Other contributors argue for a critical revisioning of moral agency (Jean Rumsey), of autonomy (Jane Kneller), of sensibility (Marcia Moen), and of a psychoanalytical employment of the categorical imperative (Monique David Ménard).

Two contributors urge that feminist scholarship can benefit greatly from a [End Page 170] novel look into Kant’s work. Adrian Piper suggests that the notion of personhood developed in Kant’s Critique of Pure Reason (1965) gives important epistemic and ethical strategies for understanding xenophobia and “correcting” for it. Holly Wilson rejects the standard feminist position that Kant advocates normative dualism and argues instead that ecofeminists ought to look at Kant’s sensible discussion of nature and the role of women from his pre-critical writings, such as Universal Natural History and the Theory of the Heavens, to his post-critical work Anthropology from a Pragmatic Point of View.

What remains somewhat undertheorized is the problem of selfhood. Most contributors seem to leave intact Kant’s notion of the stable, unified, coherent subject who can make rational decisions on her own, following rules and acting according to duty. I miss a critical discussion of how a disciplinary “care of the self” can be resisted and how Kantian agency can aid our understanding of social practices of resistance and cooperation (see Cutrofello 1994). Adrian Piper perhaps anticipates this concern yet sidesteps the issue by suggesting that her account might just work within a western, culturally specific context. Sally Sedgwick raises important criticisms of the moral self’s autonomous agency and asceticism from a care ethics perspective, yet she does not dwell on the problematical account of a unified subject position. Schott’s call for favoring heteronomous discourse practice over the Kantian primacy of the autonomous moral self does not alleviate the concern about how the self does not just mimetically reproduce its own commands in a monological fashion. Taking seriously the intersubjectively posited self, as many feminists in this collection do, still requires a radical recasting of the modern theory of the self and agency.
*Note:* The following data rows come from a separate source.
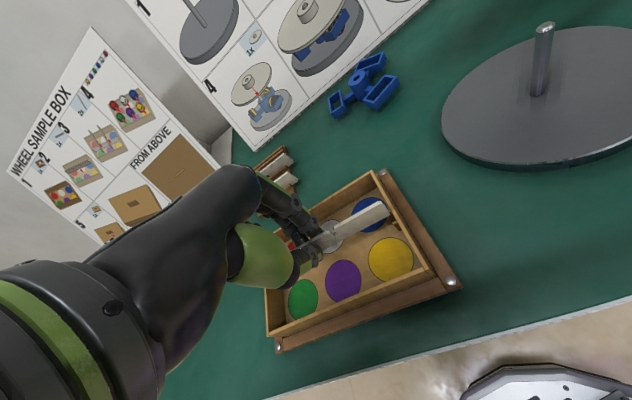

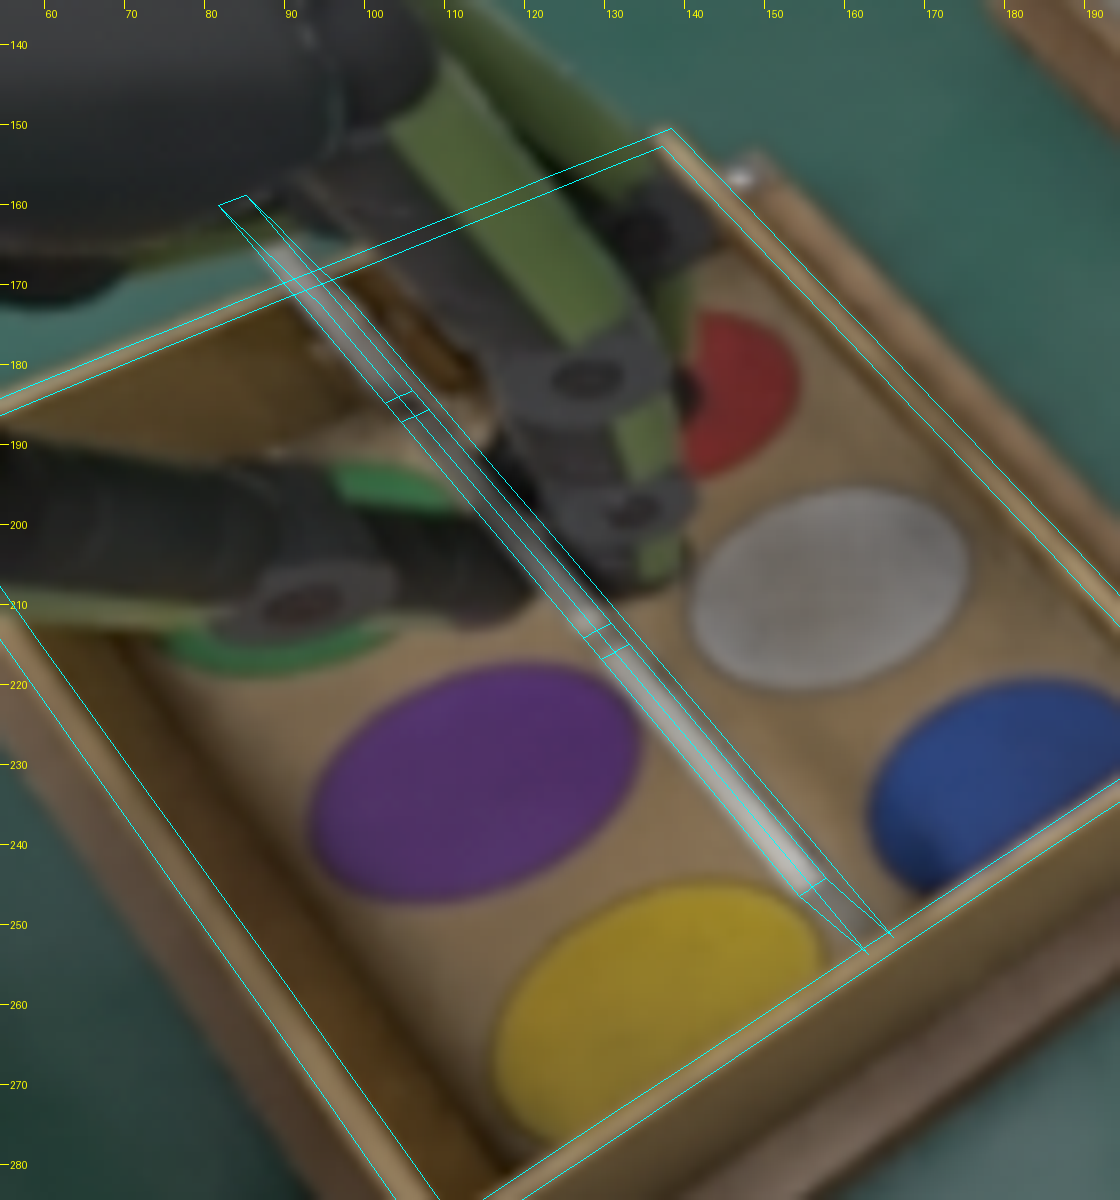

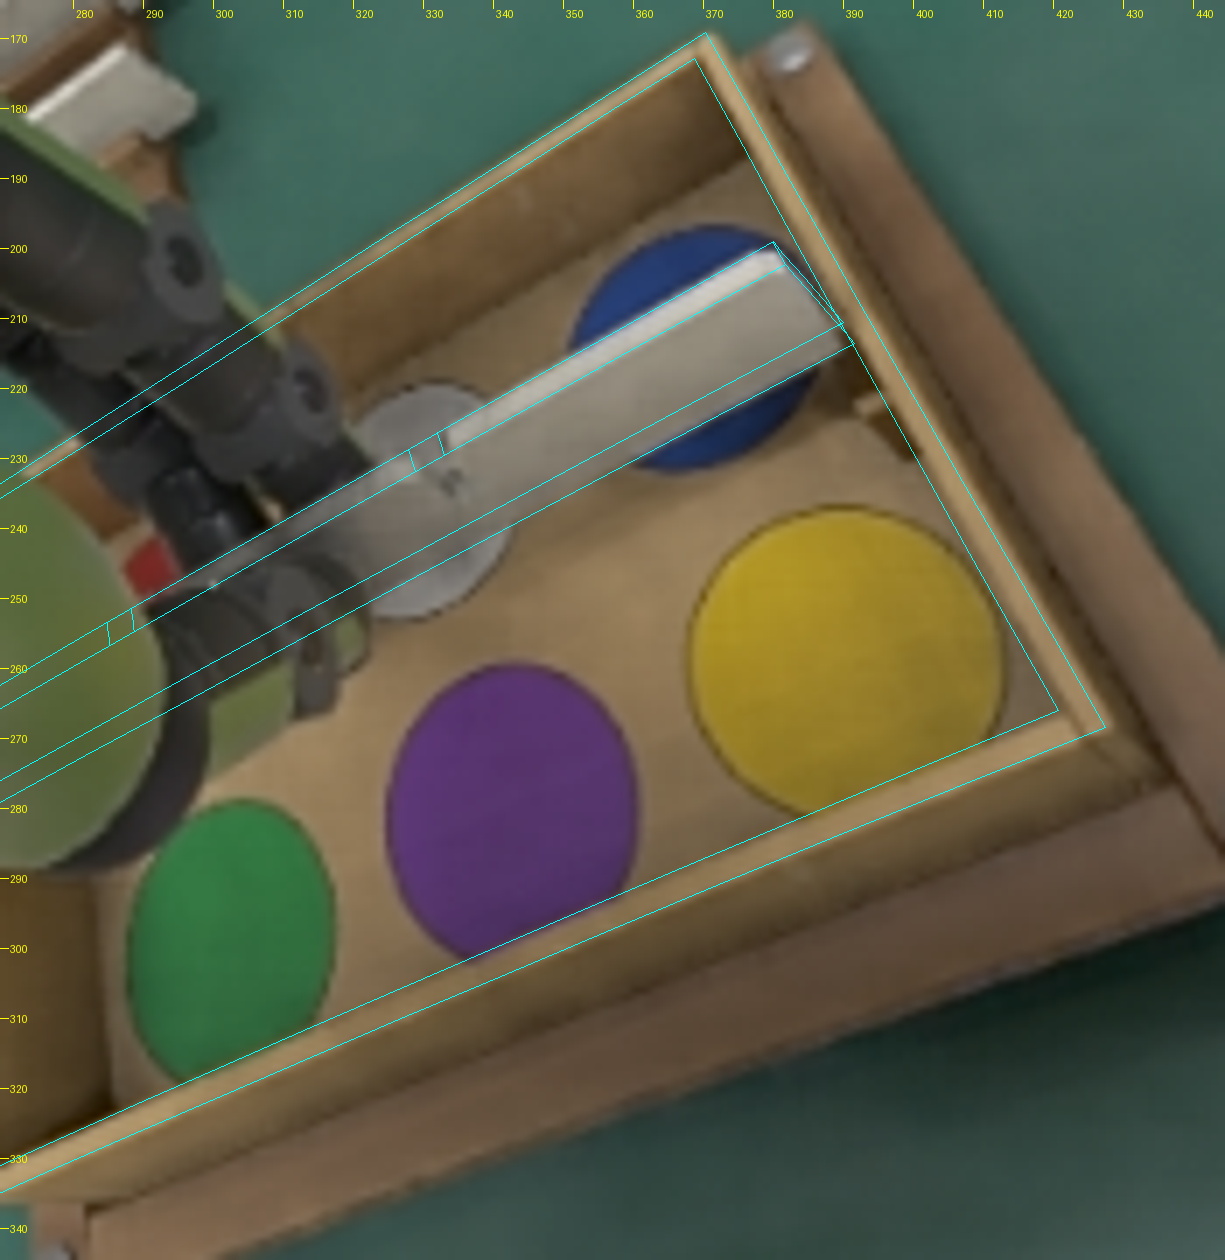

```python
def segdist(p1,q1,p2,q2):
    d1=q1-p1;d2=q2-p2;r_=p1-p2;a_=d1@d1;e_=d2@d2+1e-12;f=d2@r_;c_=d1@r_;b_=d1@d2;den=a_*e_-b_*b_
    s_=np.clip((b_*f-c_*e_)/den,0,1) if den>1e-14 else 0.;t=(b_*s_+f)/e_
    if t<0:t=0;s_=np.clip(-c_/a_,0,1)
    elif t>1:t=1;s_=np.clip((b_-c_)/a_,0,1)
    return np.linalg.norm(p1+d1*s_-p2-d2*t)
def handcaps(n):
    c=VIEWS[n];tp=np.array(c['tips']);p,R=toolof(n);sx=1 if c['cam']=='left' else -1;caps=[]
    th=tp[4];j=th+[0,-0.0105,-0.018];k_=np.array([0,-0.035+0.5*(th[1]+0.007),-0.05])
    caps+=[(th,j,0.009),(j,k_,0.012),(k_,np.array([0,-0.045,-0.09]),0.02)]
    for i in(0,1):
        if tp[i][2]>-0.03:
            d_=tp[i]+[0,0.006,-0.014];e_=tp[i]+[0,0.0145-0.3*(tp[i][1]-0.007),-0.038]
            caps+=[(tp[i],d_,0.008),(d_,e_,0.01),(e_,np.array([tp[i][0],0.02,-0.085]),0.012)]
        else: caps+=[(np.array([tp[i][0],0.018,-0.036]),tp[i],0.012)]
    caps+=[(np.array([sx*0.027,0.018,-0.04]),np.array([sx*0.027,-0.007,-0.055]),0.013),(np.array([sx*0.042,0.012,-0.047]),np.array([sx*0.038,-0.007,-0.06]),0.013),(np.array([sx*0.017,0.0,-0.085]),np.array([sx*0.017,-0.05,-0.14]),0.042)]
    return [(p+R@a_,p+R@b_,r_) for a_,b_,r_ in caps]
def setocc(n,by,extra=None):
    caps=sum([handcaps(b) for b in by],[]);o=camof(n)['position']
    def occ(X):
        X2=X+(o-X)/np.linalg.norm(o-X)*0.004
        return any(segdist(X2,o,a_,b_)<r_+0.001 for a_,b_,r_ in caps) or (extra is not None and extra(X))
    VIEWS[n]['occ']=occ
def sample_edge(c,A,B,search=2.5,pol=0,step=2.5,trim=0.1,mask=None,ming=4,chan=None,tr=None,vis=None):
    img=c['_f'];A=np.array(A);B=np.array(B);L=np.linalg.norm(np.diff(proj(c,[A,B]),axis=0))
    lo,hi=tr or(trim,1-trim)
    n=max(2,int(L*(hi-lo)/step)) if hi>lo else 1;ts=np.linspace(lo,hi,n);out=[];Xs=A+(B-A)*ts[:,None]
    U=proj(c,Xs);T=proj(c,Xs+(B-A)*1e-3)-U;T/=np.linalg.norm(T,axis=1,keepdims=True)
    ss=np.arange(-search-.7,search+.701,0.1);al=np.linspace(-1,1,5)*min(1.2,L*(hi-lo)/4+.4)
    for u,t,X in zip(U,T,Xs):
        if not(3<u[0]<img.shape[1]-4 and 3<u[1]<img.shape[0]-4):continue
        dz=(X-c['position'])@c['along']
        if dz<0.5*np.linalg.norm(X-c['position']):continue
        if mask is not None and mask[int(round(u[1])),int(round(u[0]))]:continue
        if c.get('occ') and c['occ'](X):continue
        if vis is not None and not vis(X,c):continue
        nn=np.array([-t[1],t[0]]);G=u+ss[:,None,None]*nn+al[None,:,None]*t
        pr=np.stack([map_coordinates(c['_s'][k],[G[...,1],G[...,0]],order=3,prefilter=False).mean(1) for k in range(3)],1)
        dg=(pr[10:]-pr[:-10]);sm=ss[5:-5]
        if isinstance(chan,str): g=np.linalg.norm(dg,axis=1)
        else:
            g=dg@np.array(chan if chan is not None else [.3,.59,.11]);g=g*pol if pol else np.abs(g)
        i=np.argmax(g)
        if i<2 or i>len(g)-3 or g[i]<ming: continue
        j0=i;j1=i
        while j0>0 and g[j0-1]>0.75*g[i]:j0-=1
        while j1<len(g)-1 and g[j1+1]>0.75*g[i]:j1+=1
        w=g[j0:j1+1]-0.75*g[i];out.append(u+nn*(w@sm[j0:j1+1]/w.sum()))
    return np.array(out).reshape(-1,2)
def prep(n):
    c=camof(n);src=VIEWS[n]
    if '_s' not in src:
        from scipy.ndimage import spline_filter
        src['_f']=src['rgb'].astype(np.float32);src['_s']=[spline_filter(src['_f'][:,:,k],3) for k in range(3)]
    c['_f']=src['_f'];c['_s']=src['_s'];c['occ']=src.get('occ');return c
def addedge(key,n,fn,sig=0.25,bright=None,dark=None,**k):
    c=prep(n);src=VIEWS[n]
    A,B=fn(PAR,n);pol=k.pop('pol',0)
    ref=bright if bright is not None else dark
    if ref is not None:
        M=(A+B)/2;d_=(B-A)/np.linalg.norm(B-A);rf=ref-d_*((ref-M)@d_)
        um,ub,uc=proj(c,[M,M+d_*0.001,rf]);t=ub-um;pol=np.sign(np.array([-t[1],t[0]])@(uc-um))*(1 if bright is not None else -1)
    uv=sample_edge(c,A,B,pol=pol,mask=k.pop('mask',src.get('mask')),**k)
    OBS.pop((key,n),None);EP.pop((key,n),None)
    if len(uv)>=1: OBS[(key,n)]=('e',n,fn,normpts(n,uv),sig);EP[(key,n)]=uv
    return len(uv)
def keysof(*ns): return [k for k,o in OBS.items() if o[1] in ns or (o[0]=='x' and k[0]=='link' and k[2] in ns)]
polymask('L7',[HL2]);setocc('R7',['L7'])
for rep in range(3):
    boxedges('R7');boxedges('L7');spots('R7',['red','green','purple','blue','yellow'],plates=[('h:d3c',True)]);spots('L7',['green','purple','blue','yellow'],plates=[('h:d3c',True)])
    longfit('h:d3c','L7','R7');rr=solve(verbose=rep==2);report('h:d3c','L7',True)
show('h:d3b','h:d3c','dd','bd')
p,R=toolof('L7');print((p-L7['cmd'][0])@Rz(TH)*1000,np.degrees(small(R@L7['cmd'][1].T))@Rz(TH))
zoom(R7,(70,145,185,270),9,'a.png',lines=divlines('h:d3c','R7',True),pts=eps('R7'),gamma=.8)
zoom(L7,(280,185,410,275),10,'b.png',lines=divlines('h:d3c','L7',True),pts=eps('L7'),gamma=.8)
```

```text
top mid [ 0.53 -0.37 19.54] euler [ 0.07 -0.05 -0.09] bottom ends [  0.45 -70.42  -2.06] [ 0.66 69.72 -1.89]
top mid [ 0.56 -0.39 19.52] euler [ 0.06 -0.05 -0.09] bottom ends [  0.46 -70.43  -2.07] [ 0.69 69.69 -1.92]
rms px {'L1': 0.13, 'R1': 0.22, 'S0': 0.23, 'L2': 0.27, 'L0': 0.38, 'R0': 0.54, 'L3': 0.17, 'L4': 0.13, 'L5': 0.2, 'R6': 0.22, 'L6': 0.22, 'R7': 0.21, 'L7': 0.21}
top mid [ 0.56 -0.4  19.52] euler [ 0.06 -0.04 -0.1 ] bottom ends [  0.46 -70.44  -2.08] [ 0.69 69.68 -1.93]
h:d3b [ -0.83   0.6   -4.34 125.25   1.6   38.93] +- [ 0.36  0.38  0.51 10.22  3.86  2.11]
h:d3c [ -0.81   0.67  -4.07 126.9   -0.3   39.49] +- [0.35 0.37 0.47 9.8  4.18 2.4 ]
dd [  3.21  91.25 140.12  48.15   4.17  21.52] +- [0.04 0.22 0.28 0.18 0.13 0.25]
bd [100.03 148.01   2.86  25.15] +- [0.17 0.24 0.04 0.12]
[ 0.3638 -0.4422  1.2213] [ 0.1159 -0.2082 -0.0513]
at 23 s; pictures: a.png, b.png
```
To put it differently, Gayatri Chakravorty Spivak’s query about whether the subaltern subject can indeed speak (and be heard) is evaded, I think, by a move to expand unproblematically the Enlightenment project.
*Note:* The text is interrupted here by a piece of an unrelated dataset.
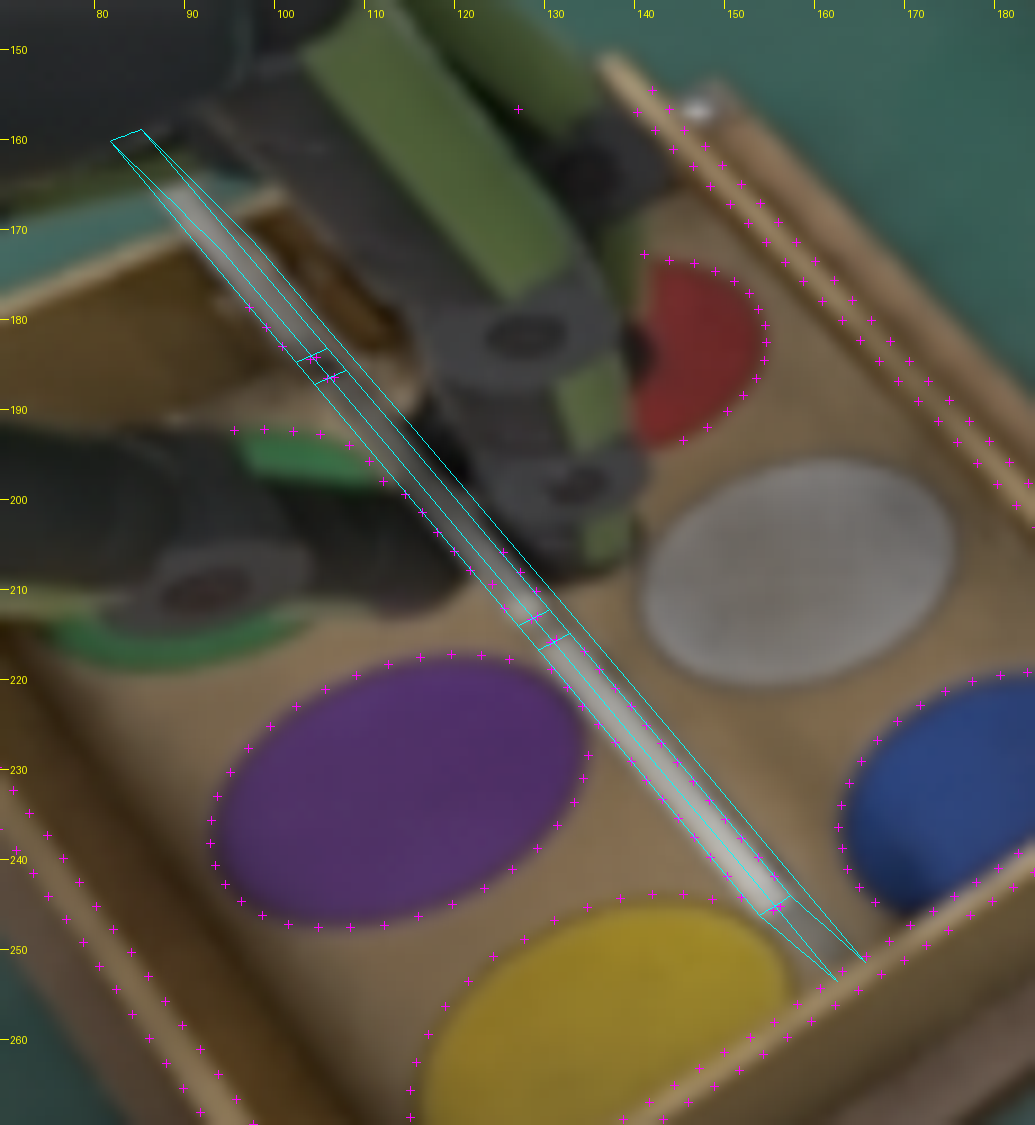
Overall, this collection is an excellent contribution to the “Re-Reading the Canon” series, edited by Nancy Tuana. Schott’s introduction is superb: she situates the overlapping feminist themes discussed by the contributors; furthermore, she promises that the collection “does not seek to decide the case for or against Kant” (1997, 16). A wide range of topics are addressed with respect to most of Kant’s work, and it ought to be of interest to feminist scholars who seek a critical encounter with Kantian epistemology, ethics, and aesthetics. I would recommend this book for upper-level seminars on Kant and on feminist philosophy.

Mechthild Nagel

Mechthild Nagel teaches at Minnesota State University, Mankato. She publishes on aesthetics and poststructuralist theories and is author of Masking the Abject in Philosophical Discourse: Play from Homer to Hegel and co-editor of Race, Class and Community Identity, both forthcoming with Humanity Books. (mechthild.nagel@mankato.msus.edu)

Footnotes

* Permission to reprint a book review from this selection may be obtained only from the author.

References

Cutrofello, Andrew. 1994. Discipline and critique: Kant, poststructuralism, and the problem of resistance. Albany: State University of New York Press.
Kant, Immanuel. 1964. The critique of judgment. Trans. James Creed Meredith. 1928. Reprint, Oxford: Clarendon Press.
———. 1965. Critique of pure reason. Trans. Norman Kemp Smith. New York: St. Martin’s.
———. 1978. Anthropology from a pragmatic point of view. Trans. Victor Lyle Dowdell. Carbondale: Southern Illinois University Press.
———. 1981. Universal natural history and theory of the heavens. Trans. Stanley L. Jaki. Edinburgh: Scottish Academic Press.